Three Operational Suggestions for CIOs

After reading the three reports, I summarize three judgments that are directly useful for enterprise digital leaders:

First, answer the question "Did it save money?" before talking about "transformation." Bain's data is very clear—only 4% of companies saved more than 30%. If you haven't reached this threshold, don't rush to tell the story of "AI-driven business restructuring." First, run a specific, quantifiable cost-saving scenario. How much labor did intelligent quality inspection save? How much line changeover time did scheduling reduce? Nail this number to the wall before applying for the next budget.

Second, data governance is not about "finishing it first, then applying AI," but about "paying off debts while building." KPMG's report shows 83% claim data is OK, but 76% say data is a bottleneck — indicating that most companies are not engaging in true data governance, but rather data bookkeeping. Issues such as unstandardized master data, disconnected real-time data streams, and inconsistent historical data formats will not automatically disappear just because a large model is purchased. For every AI scenario implemented, fixing a piece of the data pipeline along the way is the only realistic path.

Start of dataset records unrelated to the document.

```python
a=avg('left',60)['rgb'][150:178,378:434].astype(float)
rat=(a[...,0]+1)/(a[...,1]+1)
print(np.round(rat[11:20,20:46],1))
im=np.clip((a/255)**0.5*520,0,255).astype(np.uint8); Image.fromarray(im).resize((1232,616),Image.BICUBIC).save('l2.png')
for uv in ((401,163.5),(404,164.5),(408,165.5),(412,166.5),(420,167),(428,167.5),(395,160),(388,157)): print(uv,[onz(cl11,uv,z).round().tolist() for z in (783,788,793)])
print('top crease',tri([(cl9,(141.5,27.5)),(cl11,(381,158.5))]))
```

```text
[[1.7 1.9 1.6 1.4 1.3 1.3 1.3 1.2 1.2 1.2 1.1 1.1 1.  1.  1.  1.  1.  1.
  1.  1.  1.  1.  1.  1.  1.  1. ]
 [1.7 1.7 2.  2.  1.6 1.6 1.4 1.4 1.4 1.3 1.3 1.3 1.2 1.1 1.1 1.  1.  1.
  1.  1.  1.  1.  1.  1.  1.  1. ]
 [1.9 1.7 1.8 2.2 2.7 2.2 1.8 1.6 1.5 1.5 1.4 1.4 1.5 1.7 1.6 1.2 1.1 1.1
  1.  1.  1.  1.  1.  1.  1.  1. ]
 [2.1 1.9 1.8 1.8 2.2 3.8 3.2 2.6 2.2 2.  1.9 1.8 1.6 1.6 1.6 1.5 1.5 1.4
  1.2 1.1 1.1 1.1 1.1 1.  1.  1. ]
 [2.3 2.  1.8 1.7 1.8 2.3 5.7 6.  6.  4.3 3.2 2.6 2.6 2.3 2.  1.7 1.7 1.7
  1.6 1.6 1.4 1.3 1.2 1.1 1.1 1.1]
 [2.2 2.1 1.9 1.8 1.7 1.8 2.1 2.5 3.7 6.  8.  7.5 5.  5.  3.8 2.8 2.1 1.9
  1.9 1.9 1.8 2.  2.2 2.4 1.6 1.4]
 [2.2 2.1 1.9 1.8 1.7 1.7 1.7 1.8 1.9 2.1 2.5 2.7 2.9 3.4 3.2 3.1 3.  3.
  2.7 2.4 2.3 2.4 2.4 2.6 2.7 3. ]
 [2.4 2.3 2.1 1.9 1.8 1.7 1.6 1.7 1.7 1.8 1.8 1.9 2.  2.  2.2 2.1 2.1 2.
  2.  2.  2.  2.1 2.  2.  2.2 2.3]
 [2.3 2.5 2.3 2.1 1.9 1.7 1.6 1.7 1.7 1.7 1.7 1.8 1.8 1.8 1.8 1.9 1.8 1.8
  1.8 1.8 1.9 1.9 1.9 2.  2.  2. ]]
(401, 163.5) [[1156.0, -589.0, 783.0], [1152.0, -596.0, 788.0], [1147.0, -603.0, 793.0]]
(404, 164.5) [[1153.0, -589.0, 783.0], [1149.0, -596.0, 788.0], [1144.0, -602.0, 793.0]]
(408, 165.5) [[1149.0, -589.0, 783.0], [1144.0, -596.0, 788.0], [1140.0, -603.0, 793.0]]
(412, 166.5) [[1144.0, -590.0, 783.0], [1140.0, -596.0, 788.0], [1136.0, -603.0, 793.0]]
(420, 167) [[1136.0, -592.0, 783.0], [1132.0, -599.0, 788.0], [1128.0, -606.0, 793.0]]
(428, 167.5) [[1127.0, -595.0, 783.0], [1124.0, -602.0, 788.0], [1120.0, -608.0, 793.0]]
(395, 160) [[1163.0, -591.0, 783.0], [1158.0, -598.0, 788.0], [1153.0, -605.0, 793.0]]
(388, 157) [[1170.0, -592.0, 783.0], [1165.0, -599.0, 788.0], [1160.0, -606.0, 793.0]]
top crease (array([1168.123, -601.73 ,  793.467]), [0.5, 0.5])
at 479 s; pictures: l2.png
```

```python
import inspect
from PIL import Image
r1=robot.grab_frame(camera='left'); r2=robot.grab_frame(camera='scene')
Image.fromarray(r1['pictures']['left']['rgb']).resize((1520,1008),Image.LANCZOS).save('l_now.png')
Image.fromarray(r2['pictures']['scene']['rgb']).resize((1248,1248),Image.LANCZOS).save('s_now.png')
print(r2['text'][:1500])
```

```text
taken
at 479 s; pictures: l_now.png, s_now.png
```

Third, agent governance must be established now. Deloitte says only 20% of enterprises have mature agent governance models. This means 80% of enterprises are putting AI agents into business processes without rules to constrain them. This is not an exaggeration—IDC previously predicted that by 2028, there will be 1.3 billion AI agents running globally, and 88% of enterprises have already encountered agent security incidents. When it comes to governance, waiting until an incident occurs to establish it is too late.

Let me say something very straightforward: In 2026, the dividing line for enterprise AI is not "whether to use AI," but "whether you dare to clearly state how much money was spent and how much was saved." Three reports have already made it clear for you—most companies still don't dare to.